Scholz fordert bei Nahost-Reise Waffenruhe im Gaza-Krieg

Scholz fordert bei Nahost-Reise dringende Waffenruhe im Gaza-Krieg

17.03.2024, 13:46
Mehr «International»

Bei seiner zweiten Nahost-Reise seit Beginn des Gaza-Kriegs hat Bundeskanzler Olaf Scholz eindringlich eine Waffenruhe gefordert. «Es ist ganz klar, dass wir jetzt alles dafür tun müssen, dass die Situation nicht noch schlimmer wird als sie ist», sagte der SPD-Politiker am Sonntag nach einem Gespräch mit dem jordanischen König Abdullah in Akaba mit Blick auf eine mögliche israelische Bodenoffensive im Süden des Gazastreifens. «Ich glaube, dass eine grosse Zahl von Opfern bei einer solchen Offensive jede friedliche Entwicklung dann sehr schwer machen würde. Das wissen auch viele in Israel.»
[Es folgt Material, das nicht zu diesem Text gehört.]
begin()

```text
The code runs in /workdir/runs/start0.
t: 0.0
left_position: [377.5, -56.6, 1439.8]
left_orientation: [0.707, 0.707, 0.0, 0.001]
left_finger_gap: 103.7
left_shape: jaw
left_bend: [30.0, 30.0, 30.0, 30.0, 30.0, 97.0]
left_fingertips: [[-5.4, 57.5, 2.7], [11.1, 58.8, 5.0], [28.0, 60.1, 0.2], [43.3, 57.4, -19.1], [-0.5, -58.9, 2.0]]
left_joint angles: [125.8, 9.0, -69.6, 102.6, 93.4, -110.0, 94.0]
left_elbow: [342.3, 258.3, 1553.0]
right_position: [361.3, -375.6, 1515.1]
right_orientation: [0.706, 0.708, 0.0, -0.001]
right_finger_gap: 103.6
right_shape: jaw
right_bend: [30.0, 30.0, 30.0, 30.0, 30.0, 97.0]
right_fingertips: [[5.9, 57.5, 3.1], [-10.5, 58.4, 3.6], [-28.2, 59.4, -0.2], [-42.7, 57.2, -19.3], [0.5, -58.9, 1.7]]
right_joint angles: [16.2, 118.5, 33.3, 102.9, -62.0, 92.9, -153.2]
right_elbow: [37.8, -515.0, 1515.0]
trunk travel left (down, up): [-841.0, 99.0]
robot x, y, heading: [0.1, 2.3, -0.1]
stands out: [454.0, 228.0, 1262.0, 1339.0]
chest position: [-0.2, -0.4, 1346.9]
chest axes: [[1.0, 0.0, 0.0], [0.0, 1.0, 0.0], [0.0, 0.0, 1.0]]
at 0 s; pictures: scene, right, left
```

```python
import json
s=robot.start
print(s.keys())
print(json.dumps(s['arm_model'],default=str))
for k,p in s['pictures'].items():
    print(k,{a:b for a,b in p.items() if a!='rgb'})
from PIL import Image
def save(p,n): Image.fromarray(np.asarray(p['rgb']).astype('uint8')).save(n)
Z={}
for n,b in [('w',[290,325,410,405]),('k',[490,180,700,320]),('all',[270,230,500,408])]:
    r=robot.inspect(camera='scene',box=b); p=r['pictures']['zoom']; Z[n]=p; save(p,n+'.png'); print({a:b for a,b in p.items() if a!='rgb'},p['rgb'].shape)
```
German Chancellor Olaf Scholz arrives for cabinet meeting at the chancellery in Berlin, Wednesday, March 13, 2024. (AP Photo/Markus Schreiber)
Bundeskanzler Olaf Scholz.Bild: keystone

In Israel wollte Scholz am Sonntag mit Israels Ministerpräsidenten Benjamin Netanjahu sprechen. Dieser machte unmittelbar davor klar, dass er an einem Militäreinsatz in Rafah an der Grenze zu Ägypten festhalte und ein Ende des Gaza-Krieges vor Erreichen aller israelischen Ziele entschieden ablehne. «Wenn wir den Krieg jetzt beenden, bevor seine Ziele erreicht sind, bedeutet dies, dass Israel den Krieg verloren hat», sagte der Regierungschef. Dies werde man nicht zulassen.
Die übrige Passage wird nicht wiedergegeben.